Kunstwerk ‘Takkelingen’

met voorlezen door wethouder en gedicht van stadsdichter  bij de Vuurvogel ingewijd

ASSEN – Eigenlijk viel er woensdag-middag niet veel te onthullen. Dat zou moeten gebeuren met het kunstwerk ’Takkelingen’ van de kunstenaars Albert Dedden en Paul Keizer, maar de takkelingen (jonge vogels die nog niet kunnen vliegen) stonden al veertien dagen op hun stok aan de muur van het MFA Noorderpark aan de Obrechtlaan en iedereen had ze al gezien.

Daarom hadden ze iets anders bedacht, vertelde directrice Irma Veenhuizen nadat zij de vele leerlingen, genodigden en in het bijzonder de kunstenaars in de hal van de Jenaplanschool had ver-welkomd. Zelf las ze een gedicht voor van Han G. Hoekstra. “Daarin komt de symboliek van jonge vogels die nog moeten leren vliegen om hun eigen weg te zoeken duidelijk tot uiting en die past ook heel erg bij onze school en daarom zijn we heel blij met ons kunstwerk”.

Wethouder Maurice Hoogeveen  (Onderwijs) die de onthulling zou  doen vertelde dat hij in het kader van de Voorleesweek van de gelegenheid gebruik wilde  maken voor te lezen uit een boek dat ook bij het  kunstwerk past, ‘Mama kwijt’ van  Chris Haughton.

Dit gaat over een snoezig uiltje, dat al slapend uit zijn nest valt en op zoek moet naar zijn moeder. Een eekhoorn zal hem wel even hel-pen, maar dan moet kleine Uil wel de juiste  aanwijzingen opvolgen om op het goede pad te komen.

Zo komt uiteindelijk alles  goed. Stadsdichter Mischa van Huijstee droeg met veel retoriek en beweging een toepasselijk gedicht voor dat de leerlingen zeker aansprak (zie hieronder).

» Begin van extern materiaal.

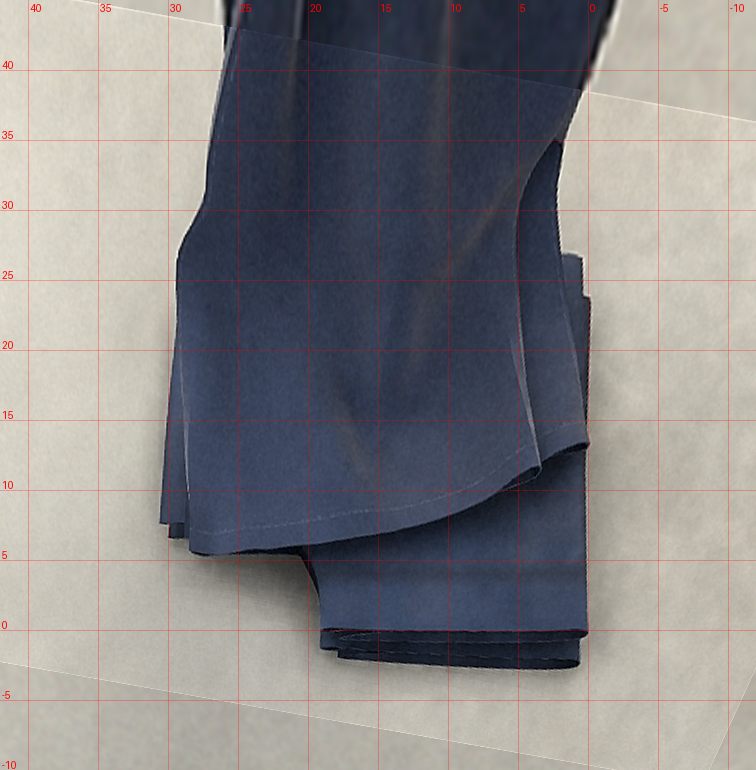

Als openingshandeling was gekozen voor het loslaten van vijf duiven, evenzeer van symbolische betekenis.  Vliegvaardig geworden kozen ze snel het luchtruim en trokken na enige oriëntatie op hun doel af, gewend als ze waren hun weg te vinden

 

Bijdrage Ineke Heijting

Aangenaam kennis te maken

Hé Hoi Hallo we zijn twee takkelingen,

we hippen rond op onze eigen tak

vermaken ons met takkelingendingen,

die tak is zo gezegd ons onderdak.

 

We komen uit een nest van kunstenaars.

We zijn door twee pappaas geschapen.

Ze maakten ons zo rond, zo geel, zo schaars,

dat mensen vaak met open mond staan gapen.

 

Dat mag natuurlijk hoor, van ons geen kik.

Al is het minder als ze daarbij kletsen.

Je hoort ze roddelen: Ze zijn zo dik

en lomp, waarmee ze ons een beetje kwetsen.

 

Uiteindelijk gaat dat geklets vervelen.

Het leven is te mooi en ’t duurt maar kort.

In plaats van zeuren kun je beter spelen:

we doen het liefst een potje ganzenbord.

 

Het is zo leuk hier op ons stokje.

We glimmen van plezier en van de lak,

in verentruitje en in veren rokje,

pas later krijgen we een verenpak.

 

Dat is wat warmer en het staat zeer elegant.

En bovendien zitten er vleugels aan.

Enorme lappen, één aan elke kant,

gereed om in de toekomst uit te slaan.

 

We denken wel eens over dat moment.

Dat het gedaan is met de Takkelingendingen.

De datum is nog niet precies bekend,

wel dat we dan van deze tak afspringen.

 

Dan horen we daadwerkelijk bij de groten

en noemen ze ons nooit meer stuntelaars.

We scheuren door de lucht als stuntpiloten

en worden nagekeken door bewonderaars.